Peter Viitre & Faye Lucas
Published on November 23, 2017
Posted in: Blog, Faye Lucas, Peter Viitre
On November 14, 2017 Ontario’s Bill 154, the Cutting Unnecessary Red Tape Act, 2017, received Royal Assent and, in doing so, amended the Arthur Wishart Act (Franchise Disclosure), 2000 (the “Wishart Act” or the “Act”) in a number of positive ways.
First, the Wishart Act was amended to allow franchisors to enter into confidentiality agreements and location or territory reservation agreements, as well as to take fully-refundable deposits, that are not more than a prescribed amount (expected to be $20,000), without triggering the disclosure obligation. This brings Ontario into line with other provinces, most notably British Columbia, and, particularly with the permitted use of confidentiality agreements, allows Ontario franchisors to engage in prudent business practices that are accepted in some form in most jurisdictions around the world.
Second, a number of the Act’s exemptions received badly-needed clarifications, including the following:
- the Act contains an exemption for a licence granted by a licensor to a single licensee (the “single licence exemption”) – the exemption has been clarified to state that the relevant licence must be granted for Canada in order to trigger the exemption;
- the Act contains a disclosure exemption for a franchised business that is to be operated within a larger business (the “fractional franchise” exemption) where the sales of the franchised business are not expected to exceed 20% of the sales of the larger business – the exemption has been clarified to state that the time period for measuring the anticipated percentage of sales is the first year of operation of the franchise;
- the Act contains a disclosure exemption where the prospective franchisee is or was a director or officer of the franchisor (the “director and officer” exemption) – that exemption has been expanded to apply to corporations controlled by the director or officer, but the exemption now expressly expires 4 months after the director or officer left the franchisor; and
- the Act contains disclosure exemptions both for situations where the prospective franchisee is required to spend less than $5,000 to acquire and operate the franchise (the “de minimis investment” exemption) and where he or she is required to invest more than $5,000,000 on the acquisition and operation of the franchise in its first year (the “large investment” exemption), but unfortunately, the Act has never provided any guidance as to what goes into either of those calculations. With the current amendments, the Act now states that each amount (now referred to as the “total initial investment”) is to be determined as prescribed under the Regulations. Further, it’s expected that the Regulations will be amended to require that the total initial investment be calculated in the same manner as the “franchisee’s costs associated with the establishment of the franchise” under section 6(1)(i) of the existing Regulation.

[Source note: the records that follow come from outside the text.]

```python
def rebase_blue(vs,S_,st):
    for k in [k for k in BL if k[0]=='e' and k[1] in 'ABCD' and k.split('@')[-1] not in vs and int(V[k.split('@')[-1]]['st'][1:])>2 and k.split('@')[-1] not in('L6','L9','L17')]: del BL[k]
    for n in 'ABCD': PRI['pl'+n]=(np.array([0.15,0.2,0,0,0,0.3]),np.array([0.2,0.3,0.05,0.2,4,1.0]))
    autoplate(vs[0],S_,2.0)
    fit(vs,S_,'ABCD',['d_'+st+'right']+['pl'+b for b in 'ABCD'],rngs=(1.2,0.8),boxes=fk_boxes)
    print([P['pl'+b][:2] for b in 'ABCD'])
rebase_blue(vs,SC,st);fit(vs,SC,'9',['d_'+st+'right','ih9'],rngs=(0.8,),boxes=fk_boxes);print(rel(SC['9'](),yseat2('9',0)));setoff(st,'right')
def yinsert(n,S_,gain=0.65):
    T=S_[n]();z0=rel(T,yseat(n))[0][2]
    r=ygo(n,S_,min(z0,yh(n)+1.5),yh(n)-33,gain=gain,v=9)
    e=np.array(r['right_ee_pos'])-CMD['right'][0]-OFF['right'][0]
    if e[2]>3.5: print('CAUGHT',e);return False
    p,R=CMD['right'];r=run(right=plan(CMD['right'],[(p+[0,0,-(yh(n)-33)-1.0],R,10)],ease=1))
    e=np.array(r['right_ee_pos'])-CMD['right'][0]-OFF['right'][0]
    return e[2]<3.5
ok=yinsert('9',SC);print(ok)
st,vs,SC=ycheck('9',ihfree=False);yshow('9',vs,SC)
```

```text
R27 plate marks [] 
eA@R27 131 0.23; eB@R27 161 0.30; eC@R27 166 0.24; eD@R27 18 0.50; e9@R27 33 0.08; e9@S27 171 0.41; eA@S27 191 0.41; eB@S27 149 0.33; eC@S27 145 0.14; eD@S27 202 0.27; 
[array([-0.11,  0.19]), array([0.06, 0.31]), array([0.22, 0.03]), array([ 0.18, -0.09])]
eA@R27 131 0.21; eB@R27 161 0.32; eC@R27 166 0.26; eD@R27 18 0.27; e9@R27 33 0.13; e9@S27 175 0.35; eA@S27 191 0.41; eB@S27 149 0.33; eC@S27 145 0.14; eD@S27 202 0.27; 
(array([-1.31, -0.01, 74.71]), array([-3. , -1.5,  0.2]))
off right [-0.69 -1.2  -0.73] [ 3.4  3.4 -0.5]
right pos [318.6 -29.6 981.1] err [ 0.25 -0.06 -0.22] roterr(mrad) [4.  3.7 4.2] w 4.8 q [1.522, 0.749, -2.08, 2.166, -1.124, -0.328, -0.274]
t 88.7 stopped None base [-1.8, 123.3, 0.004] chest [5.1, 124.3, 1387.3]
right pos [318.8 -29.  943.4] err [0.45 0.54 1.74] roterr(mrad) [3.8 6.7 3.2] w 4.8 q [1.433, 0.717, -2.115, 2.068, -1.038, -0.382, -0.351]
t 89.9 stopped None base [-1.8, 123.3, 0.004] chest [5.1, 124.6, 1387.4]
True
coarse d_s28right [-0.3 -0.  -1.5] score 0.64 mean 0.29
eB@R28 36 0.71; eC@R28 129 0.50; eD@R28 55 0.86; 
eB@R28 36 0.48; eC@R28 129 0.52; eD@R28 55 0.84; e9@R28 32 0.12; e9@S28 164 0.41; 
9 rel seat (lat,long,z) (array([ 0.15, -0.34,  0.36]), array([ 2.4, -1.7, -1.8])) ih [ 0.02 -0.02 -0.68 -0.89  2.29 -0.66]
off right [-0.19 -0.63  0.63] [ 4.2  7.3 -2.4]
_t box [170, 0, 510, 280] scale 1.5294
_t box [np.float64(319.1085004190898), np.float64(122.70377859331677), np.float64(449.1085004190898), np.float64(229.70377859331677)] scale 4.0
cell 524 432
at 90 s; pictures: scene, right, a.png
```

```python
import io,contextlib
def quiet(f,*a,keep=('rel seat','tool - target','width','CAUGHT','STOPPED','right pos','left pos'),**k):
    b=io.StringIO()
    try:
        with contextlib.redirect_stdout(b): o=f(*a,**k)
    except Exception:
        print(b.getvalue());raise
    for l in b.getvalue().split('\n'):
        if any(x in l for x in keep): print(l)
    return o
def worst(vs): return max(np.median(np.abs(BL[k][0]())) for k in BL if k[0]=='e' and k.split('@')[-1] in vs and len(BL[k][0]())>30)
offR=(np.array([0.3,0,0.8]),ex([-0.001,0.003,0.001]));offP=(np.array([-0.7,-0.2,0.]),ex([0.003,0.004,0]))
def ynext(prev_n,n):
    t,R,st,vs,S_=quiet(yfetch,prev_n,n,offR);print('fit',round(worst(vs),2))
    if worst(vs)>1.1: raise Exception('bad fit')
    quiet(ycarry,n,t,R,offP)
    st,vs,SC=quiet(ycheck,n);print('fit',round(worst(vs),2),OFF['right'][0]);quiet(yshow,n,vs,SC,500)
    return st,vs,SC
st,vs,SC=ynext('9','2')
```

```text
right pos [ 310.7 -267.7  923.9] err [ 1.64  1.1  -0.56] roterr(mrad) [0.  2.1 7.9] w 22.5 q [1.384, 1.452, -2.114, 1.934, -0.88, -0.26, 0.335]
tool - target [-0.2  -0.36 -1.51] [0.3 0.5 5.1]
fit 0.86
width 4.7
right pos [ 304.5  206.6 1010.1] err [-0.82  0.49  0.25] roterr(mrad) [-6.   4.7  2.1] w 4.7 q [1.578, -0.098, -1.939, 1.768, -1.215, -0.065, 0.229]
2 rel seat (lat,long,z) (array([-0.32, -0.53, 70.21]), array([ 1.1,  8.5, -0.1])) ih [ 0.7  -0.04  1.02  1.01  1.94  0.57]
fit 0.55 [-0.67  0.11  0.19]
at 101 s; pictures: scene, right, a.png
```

Finally, the Wishart Act now provides that a “statement of material change” – whose precise form and content have always been unclear – will have to contain the elements prescribed by Regulation.
Please note that, aside from the revision to the single licence exemption, the balance of the amendments are not yet in force while we await the final Regulations. We look forward to announcing the “in force date” in the near future.
These changes were recommended by Ontario’s Business Law Advisory Council (the “BLAC”), on which I serve as Chair of the Franchise Working Group, in its Fall 2016 Report, which can be found here. Still to come are the BLAC’s second round of recommendations, contained in its Fall 2017 Report, which is expected to be released by the Ontario Government for public consultation in the coming weeks. This second round of recommendations builds on the first and addresses such issues as the definition and scope of “material facts”, the standard to be used in assessing a franchisor’s compliance with its statutory disclosure obligations, and the ability to use franchise disclosure documents prepared for use in other jurisdictions in Ontario. The BLAC also recommends a number of other amendments that will inject further certainty into the disclosure compliance process for the benefit of both franchisors and franchisees, as part of its ongoing mandate to assist the Government in streamlining its corporate and commercial legislation and making Ontario a more welcoming place to do business.